To "blow a gasket" means that someone has lost control of his temper or become very angry. In most instances, the idiom means that the person has become enraged very quickly, which harkens back to the literal meaning of the phrase. Literally, when a gasket is blown, steam is released almost immediately.
The phrase comes from the mechanics of engines. A gasket is a seal on an engine that is fitted between two pieces of metal. The gasket's purpose is to keep liquids, usually gasoline or water, from leaking around the metal fittings. When a gasket blows, liquid seeps out from between the pieces of metal, usually creating steam when the liquid hits the hot metal. This recalls the idiom of "steam coming out his ears," which also describes someone who is very angry,
There is no warning in the machinery that a gasket is about to blow. When it blows, which means it breaks or comes lose from its place between the pieces of metal, it happens suddenly. When a person is said to blow a gasket, the anger that is being described usually comes about with no warning that the person was on the verge of becoming so furious.

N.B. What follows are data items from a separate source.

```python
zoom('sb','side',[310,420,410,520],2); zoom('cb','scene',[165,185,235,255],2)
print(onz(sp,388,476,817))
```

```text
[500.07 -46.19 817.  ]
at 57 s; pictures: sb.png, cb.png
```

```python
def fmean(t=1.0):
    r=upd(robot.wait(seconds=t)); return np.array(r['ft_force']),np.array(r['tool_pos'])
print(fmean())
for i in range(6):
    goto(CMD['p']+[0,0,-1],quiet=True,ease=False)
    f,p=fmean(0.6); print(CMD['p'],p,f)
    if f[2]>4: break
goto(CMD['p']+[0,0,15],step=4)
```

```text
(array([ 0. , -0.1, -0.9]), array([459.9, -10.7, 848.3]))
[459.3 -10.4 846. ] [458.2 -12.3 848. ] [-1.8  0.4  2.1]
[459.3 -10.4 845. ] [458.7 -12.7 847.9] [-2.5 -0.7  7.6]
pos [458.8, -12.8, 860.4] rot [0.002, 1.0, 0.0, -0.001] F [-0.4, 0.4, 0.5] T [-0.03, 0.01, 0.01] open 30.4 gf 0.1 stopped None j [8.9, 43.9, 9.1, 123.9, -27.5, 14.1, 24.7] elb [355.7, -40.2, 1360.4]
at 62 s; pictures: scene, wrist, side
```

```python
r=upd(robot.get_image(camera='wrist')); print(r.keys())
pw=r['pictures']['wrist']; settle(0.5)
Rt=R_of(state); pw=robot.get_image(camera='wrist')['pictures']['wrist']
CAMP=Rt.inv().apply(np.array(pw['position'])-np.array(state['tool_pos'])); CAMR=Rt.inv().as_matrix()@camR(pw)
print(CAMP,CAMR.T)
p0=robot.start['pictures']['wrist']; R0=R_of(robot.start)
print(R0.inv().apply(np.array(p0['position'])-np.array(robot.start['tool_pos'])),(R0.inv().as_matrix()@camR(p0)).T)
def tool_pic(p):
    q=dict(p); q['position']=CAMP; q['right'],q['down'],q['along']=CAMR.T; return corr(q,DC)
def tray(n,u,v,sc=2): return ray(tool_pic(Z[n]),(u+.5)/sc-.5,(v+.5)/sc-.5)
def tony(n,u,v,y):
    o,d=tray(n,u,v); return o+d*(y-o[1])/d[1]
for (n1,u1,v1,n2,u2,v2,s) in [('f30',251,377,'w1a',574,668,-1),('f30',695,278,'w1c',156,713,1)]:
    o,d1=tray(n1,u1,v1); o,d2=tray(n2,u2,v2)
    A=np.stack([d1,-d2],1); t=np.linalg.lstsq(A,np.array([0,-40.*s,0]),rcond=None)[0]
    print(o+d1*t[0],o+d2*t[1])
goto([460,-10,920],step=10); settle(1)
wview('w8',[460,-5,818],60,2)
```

A very similar idiom is to "blow a fuse." A fuse would blow in a building's power system when an electrical circuit became overloaded. As when a gasket is blown, a fuse blows suddenly, and there is little warning before it happens.
Both phrases are believed to have their origins in the United States. To blow a gasket probably entered common language as a figurative phrase about the time that the use of automobiles became common. Most people, at one time or another, would have seen what happened when an automobile blew a gasket. To blow a fuse would have come into common usage as more and more people had electrical systems in their home and saw what happened when a fuse blew.
As idioms go, both blow a gasket and blow a fuse are relatively modern additions to common English language. As machinery that employed gaskets, namely car engines, and electricity systems using fuses didn't come into use until the late 19th and early 20th centuries, the phrases' literal meanings are probably less than a hundred years old as of 2011. Their uses figuratively are much younger still because they would not have entered common usage until most speakers were familiar with what it meant when a gasket or fuse blew. In comparison to proverbs and idioms that have been a part of the language for centuries, this makes both phrases rather modern.